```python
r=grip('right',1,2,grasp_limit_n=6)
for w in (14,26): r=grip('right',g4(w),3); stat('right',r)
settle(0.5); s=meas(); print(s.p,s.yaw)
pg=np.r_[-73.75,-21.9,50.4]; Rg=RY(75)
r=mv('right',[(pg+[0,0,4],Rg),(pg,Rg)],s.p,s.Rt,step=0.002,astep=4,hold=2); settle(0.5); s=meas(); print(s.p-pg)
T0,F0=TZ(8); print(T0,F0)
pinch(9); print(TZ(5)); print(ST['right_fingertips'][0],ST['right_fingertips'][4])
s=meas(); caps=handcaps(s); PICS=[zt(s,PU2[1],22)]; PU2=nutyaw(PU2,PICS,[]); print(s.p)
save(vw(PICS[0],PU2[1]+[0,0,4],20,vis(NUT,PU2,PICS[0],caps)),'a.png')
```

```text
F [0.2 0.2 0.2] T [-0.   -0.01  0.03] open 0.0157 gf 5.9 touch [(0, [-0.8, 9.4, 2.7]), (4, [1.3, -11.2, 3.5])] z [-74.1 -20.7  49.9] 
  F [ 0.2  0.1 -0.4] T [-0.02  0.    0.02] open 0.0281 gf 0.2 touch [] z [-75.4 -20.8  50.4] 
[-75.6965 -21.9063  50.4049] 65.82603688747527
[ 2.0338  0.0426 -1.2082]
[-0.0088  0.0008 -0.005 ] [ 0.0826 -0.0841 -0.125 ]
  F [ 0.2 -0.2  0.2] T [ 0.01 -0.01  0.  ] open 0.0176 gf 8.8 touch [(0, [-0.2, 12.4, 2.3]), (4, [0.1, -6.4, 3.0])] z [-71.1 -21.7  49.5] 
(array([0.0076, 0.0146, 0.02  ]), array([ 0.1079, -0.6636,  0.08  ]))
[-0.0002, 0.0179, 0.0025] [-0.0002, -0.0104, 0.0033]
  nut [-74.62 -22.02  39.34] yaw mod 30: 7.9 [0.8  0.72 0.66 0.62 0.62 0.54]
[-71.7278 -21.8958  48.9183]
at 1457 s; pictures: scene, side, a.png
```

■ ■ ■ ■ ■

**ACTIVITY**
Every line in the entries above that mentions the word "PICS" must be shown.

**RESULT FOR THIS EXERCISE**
s=meas(); caps=handcaps(s); PICS=[zt(s,PU2[1],22)]; PU2=nutyaw(PU2,PICS,[]); print(s.p)
save(vw(PICS[0],PU2[1]+[0,0,4],20,vis(NUT,PU2,PICS[0],caps)),'a.png')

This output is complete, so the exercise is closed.